Uncontrollable crying with our daughter!

By: Francielle Daly 

My 7 year old daughter has been coming home and then BAM she’s in tears! Of course I go to something is wrong, something happened to her. And then she tells me nothing is wrong, I just miss so and so. I mean really you were just with this person and now you miss them like they are not ever coming back! I mean it was getting to the point where she would go to anyone’s house come home and she would be so sad and crying and crying! It was driving us crazy!

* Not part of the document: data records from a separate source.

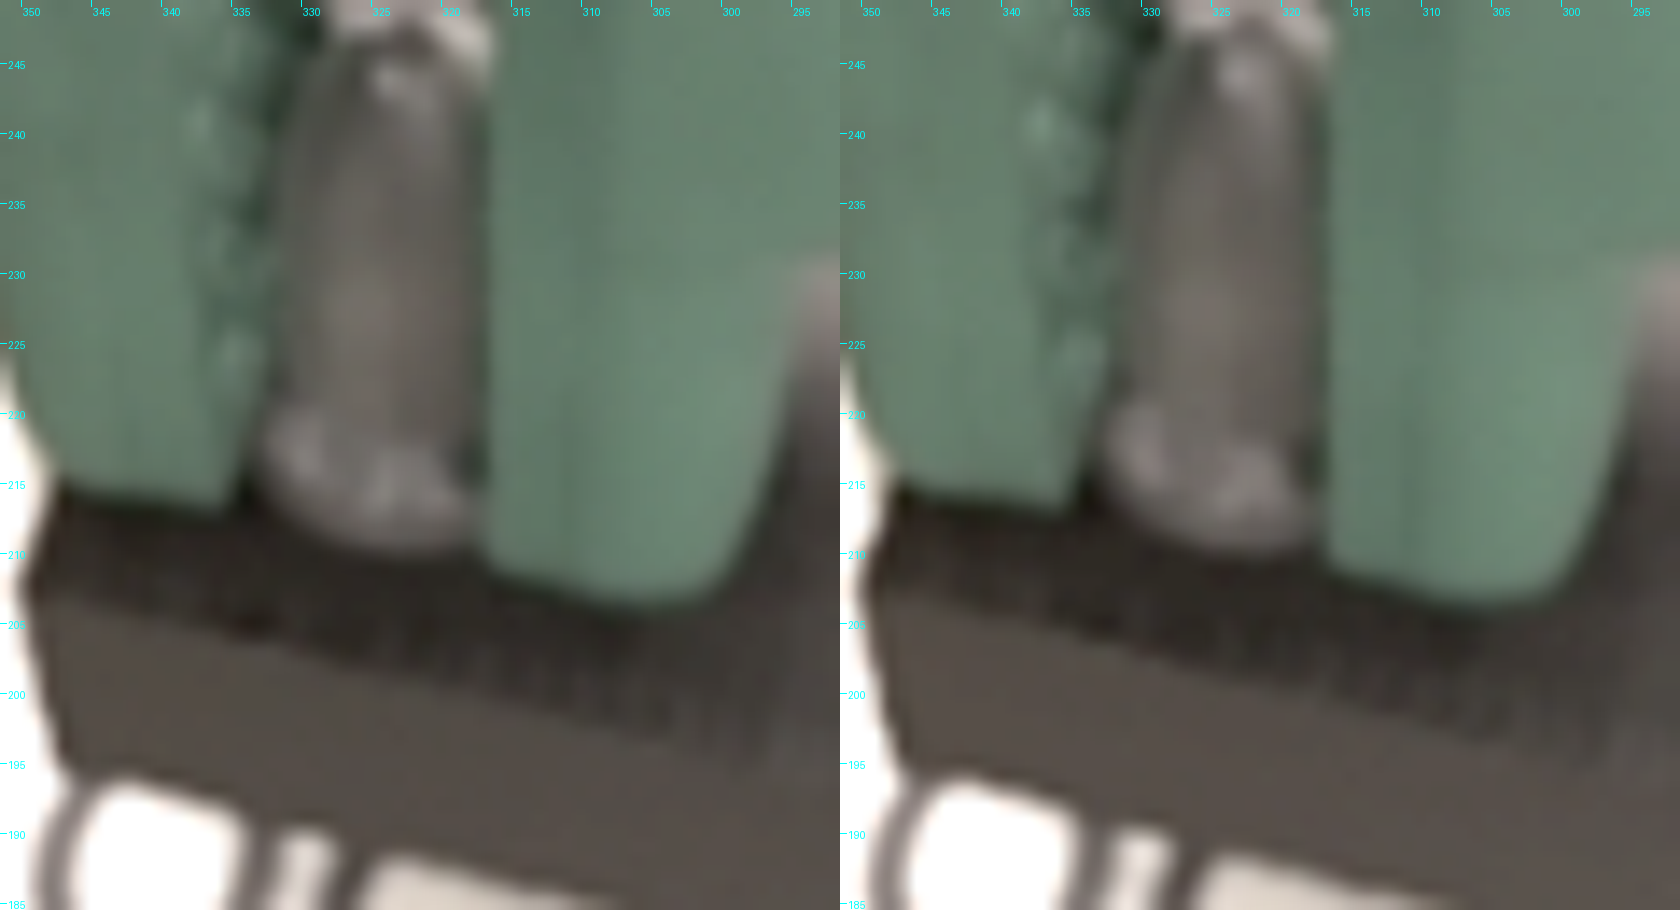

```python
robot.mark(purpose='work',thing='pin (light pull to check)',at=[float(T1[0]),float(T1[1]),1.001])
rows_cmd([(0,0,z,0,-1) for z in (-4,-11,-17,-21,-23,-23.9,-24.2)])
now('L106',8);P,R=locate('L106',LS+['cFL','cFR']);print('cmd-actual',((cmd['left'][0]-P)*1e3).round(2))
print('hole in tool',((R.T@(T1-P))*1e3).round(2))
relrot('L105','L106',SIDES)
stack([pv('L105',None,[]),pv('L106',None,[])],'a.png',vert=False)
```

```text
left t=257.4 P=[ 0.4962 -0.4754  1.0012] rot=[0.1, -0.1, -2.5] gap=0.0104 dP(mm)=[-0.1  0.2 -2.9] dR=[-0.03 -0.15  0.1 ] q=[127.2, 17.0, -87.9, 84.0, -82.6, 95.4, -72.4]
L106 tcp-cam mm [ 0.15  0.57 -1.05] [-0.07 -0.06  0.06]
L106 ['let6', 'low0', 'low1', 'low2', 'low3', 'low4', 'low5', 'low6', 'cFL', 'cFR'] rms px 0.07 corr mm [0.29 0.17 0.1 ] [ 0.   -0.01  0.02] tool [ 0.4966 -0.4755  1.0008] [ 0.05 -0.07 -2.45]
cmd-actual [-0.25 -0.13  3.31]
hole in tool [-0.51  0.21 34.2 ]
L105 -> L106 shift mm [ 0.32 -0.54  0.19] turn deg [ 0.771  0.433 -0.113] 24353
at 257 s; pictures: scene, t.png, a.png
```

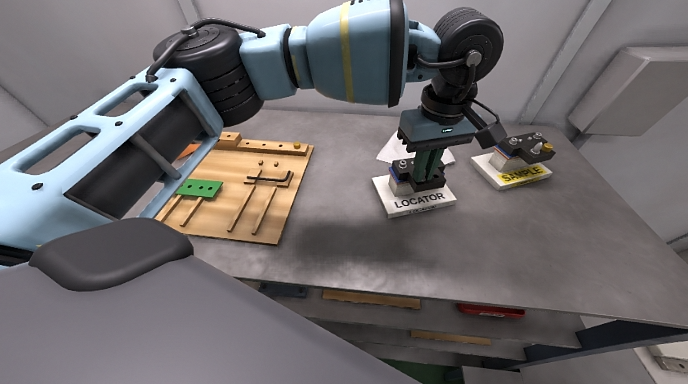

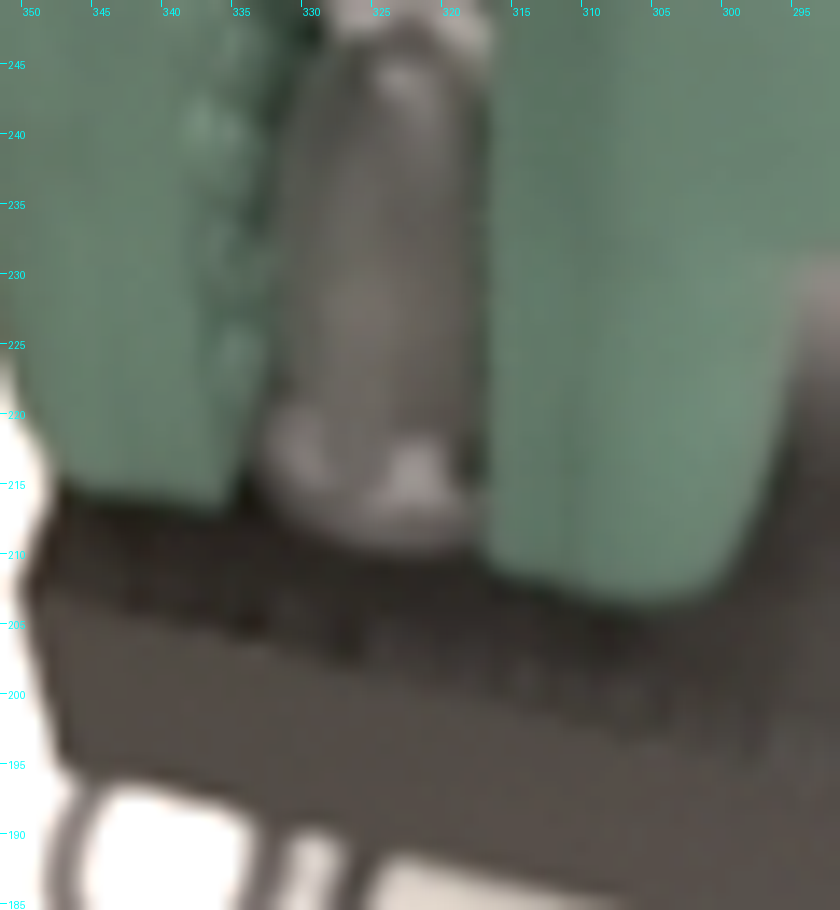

Little-Baby-Girl-Crying-540x337I was at the point of crying, myself, yelling at her, and telling her to stop acting like a baby. I just couldn’t take it. I really thought, Great another error in my parenting. I also thought maybe there was jealousy between her and her new baby sister. I started to question my connection and attention to her when I was with Genesis. I mean I just kept assuming and making things up! After weeks of this going on I finally reached out to Bill Stierle. He’s been helping me with my parenting since my daughter was 4.

I scheduled a call and told him everything that was going on, he listened and then he gave me solutions! He said that she was simply building greater deals of connections with these people. For example, my mother, When she would come home she would be in tears to the point where she was breathing so hard that she couldn’t breath anymore crying. What I needed to do was not yell or accuse her of not being a big girl but simply empathize with her, practice mourning with her. Losses are going to happen in her life and then there is reconnection that will happen again. It was practicing lose and reconnection with her! OK OK trust me my initial reaction to all this stuff in the beginning was, speaking to your child in this way makes no darn sense! I mean how can this even work! It’s not about learning a new language it’s about putting these words together so connections happens! When I understood this and the process in my wording then, yes then, my child’s reaction was different! And this stuff doesn’t happen overnight but it does get better over time and YES practice is the key!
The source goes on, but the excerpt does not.